报告承办单位: 数学与统计学院
报告题目: 时滞微分方程传染病模型论证传染力的新视角
报告人姓名: Zou Xingfu(邹幸福)
报告人所在单位: 加拿大西安大略大学
报告人职称: 教授、博士生导师
报告时间: 2023年11月2日 星期四 下午4:00-6:00
报告地点: 理科楼A419
报告人简介:邹幸福教授分别在中山大学,湖南大学和加拿大约克大学获得学士,硕士和博士学位,并在加拿大维多利亚大学和美国乔治亚理工学院从事过博士后研究工作。曾任教于加拿大纽芬兰纪念大学,现为加拿大西安大略大学数学系教授。研究兴趣为微分方程和动力系统的理论及应用,特别是反应扩散方程、常泛函微分方程及偏泛函微分方程及其在生物领域的应用。

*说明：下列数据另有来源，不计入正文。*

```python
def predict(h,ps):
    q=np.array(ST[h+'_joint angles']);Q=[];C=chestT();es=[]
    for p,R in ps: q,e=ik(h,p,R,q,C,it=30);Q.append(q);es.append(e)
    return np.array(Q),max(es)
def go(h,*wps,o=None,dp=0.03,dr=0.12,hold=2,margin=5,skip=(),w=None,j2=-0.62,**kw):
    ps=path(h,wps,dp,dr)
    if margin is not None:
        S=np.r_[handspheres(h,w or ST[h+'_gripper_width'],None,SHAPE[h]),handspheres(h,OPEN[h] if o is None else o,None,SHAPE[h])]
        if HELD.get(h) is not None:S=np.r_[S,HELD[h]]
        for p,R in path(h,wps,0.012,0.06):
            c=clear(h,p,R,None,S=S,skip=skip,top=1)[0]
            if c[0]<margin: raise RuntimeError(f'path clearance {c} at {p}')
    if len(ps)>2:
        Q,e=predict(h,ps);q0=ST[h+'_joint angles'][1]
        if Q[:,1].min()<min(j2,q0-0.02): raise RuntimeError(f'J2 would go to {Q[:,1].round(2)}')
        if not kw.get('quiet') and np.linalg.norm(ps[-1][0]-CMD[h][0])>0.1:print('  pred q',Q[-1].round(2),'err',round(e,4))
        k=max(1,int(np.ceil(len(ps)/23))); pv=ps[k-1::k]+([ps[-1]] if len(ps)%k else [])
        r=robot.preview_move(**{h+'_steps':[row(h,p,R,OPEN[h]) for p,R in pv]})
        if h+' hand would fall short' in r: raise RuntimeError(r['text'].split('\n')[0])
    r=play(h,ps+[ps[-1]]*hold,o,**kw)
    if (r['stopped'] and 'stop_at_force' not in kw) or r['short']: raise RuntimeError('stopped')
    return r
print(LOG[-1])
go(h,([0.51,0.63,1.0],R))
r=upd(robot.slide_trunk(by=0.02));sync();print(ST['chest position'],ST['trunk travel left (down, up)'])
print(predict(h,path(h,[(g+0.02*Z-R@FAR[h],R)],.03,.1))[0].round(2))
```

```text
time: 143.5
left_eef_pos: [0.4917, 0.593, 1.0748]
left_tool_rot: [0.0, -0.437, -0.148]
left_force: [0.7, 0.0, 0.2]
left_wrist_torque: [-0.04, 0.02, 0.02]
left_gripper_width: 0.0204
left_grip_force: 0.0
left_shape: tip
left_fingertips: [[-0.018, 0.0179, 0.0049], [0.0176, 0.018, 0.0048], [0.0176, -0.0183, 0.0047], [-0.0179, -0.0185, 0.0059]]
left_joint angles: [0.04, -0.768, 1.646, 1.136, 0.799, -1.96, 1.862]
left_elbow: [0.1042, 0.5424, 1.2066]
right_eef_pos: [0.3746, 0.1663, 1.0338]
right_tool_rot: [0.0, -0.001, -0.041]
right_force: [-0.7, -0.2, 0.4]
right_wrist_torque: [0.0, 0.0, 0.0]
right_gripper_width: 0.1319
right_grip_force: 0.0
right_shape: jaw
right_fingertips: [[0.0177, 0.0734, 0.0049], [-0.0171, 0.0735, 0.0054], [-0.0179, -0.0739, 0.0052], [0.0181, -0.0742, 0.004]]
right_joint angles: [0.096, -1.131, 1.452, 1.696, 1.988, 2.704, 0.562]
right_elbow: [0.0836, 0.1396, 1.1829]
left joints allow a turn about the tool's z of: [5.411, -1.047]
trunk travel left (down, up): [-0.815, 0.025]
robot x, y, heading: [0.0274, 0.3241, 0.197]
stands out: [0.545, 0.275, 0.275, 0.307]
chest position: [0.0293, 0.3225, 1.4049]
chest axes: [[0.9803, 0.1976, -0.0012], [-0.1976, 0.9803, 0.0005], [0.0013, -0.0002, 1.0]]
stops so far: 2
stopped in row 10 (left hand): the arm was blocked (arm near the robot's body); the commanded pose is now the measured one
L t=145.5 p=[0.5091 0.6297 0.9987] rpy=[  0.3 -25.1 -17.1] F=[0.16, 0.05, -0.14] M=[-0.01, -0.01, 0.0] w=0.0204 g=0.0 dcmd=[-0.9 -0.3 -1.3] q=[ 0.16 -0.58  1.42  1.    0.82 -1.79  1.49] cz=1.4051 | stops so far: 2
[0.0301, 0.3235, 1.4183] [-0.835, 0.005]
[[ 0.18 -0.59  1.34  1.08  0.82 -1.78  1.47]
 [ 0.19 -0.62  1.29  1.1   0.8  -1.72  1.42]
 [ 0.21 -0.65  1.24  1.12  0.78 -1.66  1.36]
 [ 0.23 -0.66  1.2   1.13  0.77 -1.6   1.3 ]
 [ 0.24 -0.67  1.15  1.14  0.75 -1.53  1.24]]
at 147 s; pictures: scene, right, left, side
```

报告摘要:In this talk, we will revisit the notion of infection force from a new angle which can offer a new perspective to motivate and justify some infection force functions. Our approach not only can explain many existing infection force functions in the literature, it can also motivate new forms of infection force functions, particularly infection forces depending on disease surveillance of the past. As a demonstration, we propose an SIRS model with delay. We comprehensively investigate the disease dynamics represented by this model, particularly focusing on the local bifurcation caused by the delay and another parameter that reflects the weight of the past epidemics in the infection force. We confirm Hopf bifurcations both theoretically and numerically. The results show that depending on how recent the disease surveillance data are, their assigned weight may have a different impact on disease control measures.